This Cambrian explosion of new coding techniques offers the promise of dramatically diversifying a coder monoculture of math-driven white men to include women, minorities, and those without advanced degrees in math. These are people who have long been underrepresented in science, math, and technology fields. From a humanist perspective, society benefits when diverse people can be creators of software instead of just consumer. It’s unacceptable that software creation remains so out of reach for so many.  

At Ready, for example, we’ve been told by teachers that our platform is inspiring precisely because it favors a new, visual form of writing code. This version borrows heavily from the successful “remix cultures” powering YouTube, the music industry, online journalism, and photography. Some have even called Ready “a Powerpoint for making software.” Perhaps more importantly, Ready gives teachers, including those who may not have a background in coding, an effective way to teach students how software is made. Because where, exactly, are we supposed to find tens of thousands of coders willing to potentially take major pay cuts to join the education system? 

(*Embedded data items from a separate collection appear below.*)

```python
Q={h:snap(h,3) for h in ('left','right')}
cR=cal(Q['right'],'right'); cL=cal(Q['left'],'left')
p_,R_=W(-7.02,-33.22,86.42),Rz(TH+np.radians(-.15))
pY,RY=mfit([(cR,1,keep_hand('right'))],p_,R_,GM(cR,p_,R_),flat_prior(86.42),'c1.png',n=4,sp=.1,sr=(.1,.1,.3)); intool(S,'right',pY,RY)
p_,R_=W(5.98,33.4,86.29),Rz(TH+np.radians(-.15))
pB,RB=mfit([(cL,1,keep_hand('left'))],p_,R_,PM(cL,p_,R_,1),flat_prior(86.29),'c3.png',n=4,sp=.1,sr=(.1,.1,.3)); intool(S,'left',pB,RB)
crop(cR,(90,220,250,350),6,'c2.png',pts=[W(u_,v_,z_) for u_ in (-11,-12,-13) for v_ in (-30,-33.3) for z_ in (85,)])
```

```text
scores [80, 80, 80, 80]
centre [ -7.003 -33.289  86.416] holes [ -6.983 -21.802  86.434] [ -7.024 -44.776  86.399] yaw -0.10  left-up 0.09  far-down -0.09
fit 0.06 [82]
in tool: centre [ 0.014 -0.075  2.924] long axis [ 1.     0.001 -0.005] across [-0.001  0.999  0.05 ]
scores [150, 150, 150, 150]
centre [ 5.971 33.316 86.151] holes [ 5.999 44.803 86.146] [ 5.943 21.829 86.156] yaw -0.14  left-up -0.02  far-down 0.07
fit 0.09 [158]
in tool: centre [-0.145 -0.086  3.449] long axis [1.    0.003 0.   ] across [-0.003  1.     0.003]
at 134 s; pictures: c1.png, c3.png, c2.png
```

Instead of attempting to lure code-literate teachers away from Silicon Valley, we need to revolutionize the way coding is done. Rather than fit the person to the tool, let’s fit the tool to the person. Pop computing can help us get there, offering a gloriously diverse array of tools to match our gloriously diverse species. It’s only a matter of time before the process of making software itself is transformed, from one that requires a mastery of syntax—the precise stringing of sentences needed to command a computer—to the mastery of logic. Logic is the essence of software creation, and the second step after mastering syntax. 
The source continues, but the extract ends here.